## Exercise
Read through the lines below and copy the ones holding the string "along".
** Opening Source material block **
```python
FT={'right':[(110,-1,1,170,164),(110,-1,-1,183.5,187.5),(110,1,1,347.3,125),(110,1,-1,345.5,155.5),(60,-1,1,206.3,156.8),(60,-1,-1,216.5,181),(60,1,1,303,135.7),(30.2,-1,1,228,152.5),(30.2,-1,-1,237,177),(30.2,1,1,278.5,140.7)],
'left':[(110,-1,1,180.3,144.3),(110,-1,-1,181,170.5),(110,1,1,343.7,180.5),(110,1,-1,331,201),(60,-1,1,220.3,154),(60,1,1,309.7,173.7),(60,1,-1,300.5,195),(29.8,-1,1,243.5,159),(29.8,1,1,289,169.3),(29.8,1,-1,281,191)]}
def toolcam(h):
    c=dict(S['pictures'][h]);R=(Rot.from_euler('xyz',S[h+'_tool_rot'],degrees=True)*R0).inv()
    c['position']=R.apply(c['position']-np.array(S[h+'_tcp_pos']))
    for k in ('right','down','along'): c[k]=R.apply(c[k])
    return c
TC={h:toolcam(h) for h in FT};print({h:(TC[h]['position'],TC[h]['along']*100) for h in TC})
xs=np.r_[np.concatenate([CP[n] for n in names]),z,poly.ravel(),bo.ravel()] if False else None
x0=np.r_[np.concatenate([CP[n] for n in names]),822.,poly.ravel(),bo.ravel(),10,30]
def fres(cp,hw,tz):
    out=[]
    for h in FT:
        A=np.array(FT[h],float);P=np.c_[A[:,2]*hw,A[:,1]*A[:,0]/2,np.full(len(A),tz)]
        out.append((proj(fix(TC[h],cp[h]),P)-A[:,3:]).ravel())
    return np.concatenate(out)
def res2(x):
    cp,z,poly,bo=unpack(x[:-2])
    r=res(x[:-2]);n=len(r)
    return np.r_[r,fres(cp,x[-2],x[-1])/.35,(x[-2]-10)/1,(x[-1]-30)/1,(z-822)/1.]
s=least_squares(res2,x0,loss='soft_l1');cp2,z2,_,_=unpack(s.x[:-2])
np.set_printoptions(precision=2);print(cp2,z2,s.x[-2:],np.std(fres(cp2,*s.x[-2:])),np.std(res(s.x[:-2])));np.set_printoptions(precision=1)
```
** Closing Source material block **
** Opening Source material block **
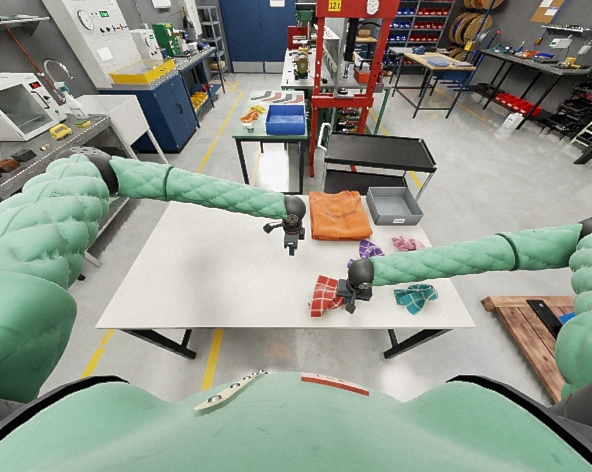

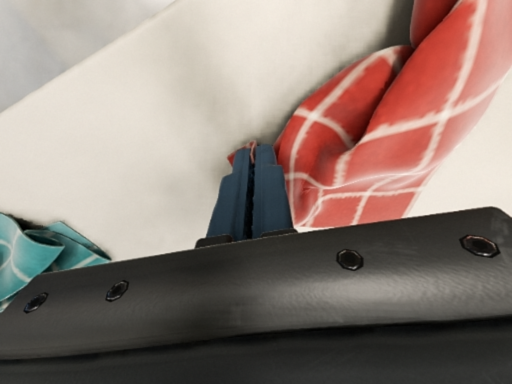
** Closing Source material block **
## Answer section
    for k in ('right','down','along'): c[k]=R.apply(c[k])
TC={h:toolcam(h) for h in FT};print({h:(TC[h]['position'],TC[h]['along']*100) for h in TC})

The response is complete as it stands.